Boys, on the other hand, get on their path, and are encouraged to do so, generally earlier than girls. For example, boys are more often given Erector sets and science sets as toys, which sparks an interest in these subjects. And boys are often pushed in school to take the more challenging math and science classes. So the other huge piece to this STEM puzzle is that if we want to attract the best and brightest minds into the fields that will advance us as a people, a country, and a planet, we can no longer look to only half of the population.
Young girls cannot possibly consider opportunities they do not know exist. If girls are not exposed to certain subject and career paths, they are highly unlikely to elect to follow them in college. As a society we have a deeply ingrained bias toward boys in math and science. The bias is so entrenched in our culture that we often don’t even recognize it. While the situation has changed substantially in the past 20 or 30 years, there is still a sense that women aren’t as good at math, for instance, even though there is almost no evidence to support such a belief.

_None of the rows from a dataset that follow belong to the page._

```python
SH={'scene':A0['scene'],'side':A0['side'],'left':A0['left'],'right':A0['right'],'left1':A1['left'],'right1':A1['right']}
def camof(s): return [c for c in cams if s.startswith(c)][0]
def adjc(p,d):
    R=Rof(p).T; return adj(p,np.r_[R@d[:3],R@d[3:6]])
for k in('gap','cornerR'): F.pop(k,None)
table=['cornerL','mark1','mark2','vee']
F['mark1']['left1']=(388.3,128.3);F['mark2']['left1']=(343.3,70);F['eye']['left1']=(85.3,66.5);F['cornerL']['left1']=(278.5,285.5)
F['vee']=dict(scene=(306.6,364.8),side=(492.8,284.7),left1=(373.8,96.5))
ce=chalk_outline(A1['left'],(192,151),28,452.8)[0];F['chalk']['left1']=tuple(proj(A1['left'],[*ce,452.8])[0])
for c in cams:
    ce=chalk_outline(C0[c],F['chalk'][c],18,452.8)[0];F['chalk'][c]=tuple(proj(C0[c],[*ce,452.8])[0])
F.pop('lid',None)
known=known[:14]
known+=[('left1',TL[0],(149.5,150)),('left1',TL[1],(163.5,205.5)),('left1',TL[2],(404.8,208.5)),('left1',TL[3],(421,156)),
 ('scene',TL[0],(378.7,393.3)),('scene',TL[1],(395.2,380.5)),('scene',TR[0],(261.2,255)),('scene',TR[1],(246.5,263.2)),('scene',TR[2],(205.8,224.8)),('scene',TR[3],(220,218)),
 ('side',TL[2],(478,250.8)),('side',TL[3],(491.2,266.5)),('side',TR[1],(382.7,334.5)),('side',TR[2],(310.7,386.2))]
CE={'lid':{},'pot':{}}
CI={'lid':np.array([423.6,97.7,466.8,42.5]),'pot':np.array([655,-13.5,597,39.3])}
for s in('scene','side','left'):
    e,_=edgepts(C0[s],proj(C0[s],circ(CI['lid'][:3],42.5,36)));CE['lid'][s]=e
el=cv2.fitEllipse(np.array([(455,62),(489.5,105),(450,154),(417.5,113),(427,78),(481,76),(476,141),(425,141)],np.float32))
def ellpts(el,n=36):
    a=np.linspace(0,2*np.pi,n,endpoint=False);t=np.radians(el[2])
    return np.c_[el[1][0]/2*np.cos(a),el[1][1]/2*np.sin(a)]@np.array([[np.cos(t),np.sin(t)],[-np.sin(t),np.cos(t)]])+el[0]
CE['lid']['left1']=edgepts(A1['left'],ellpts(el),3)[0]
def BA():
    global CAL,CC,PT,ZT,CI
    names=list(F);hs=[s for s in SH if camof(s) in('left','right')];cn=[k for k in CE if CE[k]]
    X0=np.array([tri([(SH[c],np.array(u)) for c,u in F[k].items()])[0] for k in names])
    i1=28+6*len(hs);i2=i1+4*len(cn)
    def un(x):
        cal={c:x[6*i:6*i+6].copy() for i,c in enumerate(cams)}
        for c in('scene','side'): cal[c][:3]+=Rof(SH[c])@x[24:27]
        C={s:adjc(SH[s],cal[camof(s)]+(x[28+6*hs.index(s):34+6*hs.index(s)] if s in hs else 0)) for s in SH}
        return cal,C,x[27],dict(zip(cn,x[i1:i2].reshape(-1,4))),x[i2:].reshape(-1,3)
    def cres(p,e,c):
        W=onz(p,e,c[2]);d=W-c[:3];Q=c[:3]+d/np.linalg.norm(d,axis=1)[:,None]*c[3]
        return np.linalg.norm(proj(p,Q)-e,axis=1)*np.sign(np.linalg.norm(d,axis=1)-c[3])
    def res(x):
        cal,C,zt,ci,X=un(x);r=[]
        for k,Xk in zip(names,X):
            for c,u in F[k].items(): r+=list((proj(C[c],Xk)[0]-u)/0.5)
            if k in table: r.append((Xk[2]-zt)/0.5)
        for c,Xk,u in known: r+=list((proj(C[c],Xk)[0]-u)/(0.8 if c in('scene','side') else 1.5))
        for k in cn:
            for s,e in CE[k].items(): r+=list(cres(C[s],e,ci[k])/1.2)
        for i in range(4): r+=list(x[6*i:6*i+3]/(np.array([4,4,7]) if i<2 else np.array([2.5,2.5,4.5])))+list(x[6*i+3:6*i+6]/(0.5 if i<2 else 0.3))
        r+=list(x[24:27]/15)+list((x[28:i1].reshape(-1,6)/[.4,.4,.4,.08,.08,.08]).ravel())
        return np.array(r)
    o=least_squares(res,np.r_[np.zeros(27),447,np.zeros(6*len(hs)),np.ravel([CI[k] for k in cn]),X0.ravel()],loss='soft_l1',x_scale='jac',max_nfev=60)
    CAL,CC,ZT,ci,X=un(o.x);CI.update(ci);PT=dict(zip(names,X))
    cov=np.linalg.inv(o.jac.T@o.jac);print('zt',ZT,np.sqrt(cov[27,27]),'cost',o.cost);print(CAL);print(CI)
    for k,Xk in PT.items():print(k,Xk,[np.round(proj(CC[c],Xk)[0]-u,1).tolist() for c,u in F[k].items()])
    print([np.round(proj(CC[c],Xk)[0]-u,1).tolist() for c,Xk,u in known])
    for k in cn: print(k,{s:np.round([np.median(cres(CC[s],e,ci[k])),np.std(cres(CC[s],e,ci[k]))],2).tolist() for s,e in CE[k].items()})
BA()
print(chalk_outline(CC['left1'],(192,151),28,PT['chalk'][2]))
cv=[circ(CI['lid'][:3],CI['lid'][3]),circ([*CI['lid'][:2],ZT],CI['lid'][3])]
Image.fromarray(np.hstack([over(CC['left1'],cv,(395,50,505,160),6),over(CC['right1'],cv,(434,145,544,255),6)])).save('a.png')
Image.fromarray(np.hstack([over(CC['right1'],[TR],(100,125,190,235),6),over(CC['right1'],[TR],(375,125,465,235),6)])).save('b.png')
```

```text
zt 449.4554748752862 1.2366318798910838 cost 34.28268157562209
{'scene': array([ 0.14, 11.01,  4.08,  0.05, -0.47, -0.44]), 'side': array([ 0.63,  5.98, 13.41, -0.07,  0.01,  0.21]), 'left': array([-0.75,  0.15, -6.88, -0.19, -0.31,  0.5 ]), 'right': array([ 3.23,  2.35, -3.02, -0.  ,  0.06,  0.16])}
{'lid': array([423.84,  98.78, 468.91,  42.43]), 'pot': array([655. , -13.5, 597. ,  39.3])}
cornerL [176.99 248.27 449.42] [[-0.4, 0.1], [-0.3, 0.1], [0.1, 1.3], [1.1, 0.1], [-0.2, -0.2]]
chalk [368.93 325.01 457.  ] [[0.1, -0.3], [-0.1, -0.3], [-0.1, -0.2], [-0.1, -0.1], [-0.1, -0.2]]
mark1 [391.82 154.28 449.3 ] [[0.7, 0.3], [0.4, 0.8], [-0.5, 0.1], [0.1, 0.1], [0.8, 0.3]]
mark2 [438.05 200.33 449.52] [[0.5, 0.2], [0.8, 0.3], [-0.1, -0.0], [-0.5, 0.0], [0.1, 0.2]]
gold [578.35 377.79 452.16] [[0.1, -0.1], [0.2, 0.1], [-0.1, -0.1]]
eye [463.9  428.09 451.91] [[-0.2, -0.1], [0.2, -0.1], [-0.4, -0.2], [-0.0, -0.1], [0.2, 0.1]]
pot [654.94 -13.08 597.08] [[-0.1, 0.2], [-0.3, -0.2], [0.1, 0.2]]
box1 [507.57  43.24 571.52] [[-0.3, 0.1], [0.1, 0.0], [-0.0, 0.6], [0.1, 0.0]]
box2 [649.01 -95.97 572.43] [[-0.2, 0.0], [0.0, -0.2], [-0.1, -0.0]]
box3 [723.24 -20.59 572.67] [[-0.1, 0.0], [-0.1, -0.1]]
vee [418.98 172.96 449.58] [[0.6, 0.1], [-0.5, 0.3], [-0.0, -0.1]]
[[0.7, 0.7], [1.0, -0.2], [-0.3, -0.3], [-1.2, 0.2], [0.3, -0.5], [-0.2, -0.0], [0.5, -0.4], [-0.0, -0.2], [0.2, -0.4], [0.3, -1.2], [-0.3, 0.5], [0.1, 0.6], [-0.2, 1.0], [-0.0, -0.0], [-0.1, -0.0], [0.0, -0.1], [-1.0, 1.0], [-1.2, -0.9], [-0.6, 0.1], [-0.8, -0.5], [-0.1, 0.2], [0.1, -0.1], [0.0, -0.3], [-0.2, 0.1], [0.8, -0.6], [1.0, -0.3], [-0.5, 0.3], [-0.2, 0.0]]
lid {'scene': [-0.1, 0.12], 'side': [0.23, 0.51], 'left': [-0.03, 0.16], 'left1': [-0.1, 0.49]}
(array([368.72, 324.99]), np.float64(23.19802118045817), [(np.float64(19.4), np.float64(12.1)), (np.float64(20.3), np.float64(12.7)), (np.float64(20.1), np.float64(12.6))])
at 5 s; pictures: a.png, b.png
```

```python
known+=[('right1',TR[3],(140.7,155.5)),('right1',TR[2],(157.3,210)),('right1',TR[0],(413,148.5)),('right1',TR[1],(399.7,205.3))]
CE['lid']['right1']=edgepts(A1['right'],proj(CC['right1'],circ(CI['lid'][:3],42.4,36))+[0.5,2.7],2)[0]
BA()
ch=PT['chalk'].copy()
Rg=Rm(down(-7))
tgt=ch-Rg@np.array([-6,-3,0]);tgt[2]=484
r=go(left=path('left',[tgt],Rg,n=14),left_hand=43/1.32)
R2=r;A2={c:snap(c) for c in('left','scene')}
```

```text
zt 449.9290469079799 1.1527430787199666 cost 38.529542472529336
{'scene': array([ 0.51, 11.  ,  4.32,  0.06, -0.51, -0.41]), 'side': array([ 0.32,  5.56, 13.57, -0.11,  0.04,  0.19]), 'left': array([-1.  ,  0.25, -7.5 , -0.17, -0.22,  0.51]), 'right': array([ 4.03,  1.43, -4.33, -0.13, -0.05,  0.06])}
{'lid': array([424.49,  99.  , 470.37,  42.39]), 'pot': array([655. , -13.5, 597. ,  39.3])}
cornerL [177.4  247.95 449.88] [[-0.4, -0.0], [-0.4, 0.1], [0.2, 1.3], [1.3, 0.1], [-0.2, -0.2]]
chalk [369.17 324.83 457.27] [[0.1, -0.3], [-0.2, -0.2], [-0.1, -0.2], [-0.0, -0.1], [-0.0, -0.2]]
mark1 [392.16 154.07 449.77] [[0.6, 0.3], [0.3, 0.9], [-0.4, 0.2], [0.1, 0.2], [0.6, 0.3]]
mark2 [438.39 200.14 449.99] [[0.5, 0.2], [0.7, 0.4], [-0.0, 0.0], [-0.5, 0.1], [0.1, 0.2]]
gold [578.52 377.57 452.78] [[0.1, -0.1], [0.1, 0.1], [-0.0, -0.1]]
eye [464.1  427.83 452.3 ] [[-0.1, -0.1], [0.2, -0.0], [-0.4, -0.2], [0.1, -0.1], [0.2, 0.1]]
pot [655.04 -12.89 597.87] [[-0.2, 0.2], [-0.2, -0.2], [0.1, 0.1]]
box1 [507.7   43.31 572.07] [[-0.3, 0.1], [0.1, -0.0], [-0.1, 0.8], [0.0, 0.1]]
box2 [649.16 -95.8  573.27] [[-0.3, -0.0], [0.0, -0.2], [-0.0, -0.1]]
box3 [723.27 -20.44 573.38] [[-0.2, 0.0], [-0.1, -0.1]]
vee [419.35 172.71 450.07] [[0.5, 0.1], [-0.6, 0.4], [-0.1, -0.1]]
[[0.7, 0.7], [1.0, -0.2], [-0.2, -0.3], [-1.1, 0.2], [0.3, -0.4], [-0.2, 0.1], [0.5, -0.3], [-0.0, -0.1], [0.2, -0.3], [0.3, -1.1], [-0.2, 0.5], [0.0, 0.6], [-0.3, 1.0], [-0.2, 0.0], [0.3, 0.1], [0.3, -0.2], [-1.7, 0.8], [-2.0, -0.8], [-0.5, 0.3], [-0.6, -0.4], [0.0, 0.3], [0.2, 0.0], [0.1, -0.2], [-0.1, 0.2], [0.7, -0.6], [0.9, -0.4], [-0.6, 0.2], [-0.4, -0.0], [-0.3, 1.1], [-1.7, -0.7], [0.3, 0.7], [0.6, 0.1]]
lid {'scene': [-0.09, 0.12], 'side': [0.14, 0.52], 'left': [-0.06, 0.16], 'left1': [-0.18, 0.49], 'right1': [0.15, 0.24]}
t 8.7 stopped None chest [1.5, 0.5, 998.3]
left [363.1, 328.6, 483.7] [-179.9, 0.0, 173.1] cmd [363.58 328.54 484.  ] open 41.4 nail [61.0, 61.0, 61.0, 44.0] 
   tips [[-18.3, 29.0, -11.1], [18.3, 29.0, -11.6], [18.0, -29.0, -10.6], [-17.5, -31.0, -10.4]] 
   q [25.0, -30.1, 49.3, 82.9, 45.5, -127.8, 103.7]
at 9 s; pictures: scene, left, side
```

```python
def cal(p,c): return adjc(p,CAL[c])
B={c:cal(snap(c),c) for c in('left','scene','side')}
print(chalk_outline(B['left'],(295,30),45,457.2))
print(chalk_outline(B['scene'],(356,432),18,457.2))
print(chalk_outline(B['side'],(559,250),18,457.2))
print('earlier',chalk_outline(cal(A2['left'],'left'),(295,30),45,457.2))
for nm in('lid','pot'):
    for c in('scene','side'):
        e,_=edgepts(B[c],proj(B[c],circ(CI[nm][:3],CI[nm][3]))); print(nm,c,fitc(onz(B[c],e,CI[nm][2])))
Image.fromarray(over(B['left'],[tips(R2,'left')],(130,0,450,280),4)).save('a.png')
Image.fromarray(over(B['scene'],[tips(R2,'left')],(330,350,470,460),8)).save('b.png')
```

Educators should be more aware of their thoughts when discussing math or science, so that any ingrained bias doesn’t reveal itself. It is important that as a society we confront gender typecasts head-on, long before young people are faced with a decision to declare or choose a major in college. Without making efforts to break the gender stereotypes, we are limiting the potential of our youth, both male and female.
Because of the lack of exposure, some young women discount fields such as engineering and computer science without even knowing what those fields have to offer. They are not given the information, resources, or encouragement to follow such a path. From my personal experience, I was just fortunate to have a high-school physics teacher who suggested I study engineering. I had to ask and determine what engineers do. Providing the necessary resources, exposure, and encouragement would help young women understand that their gender shouldn’t determine the career path they choose, and that pursuing a STEM career does not make them less feminine.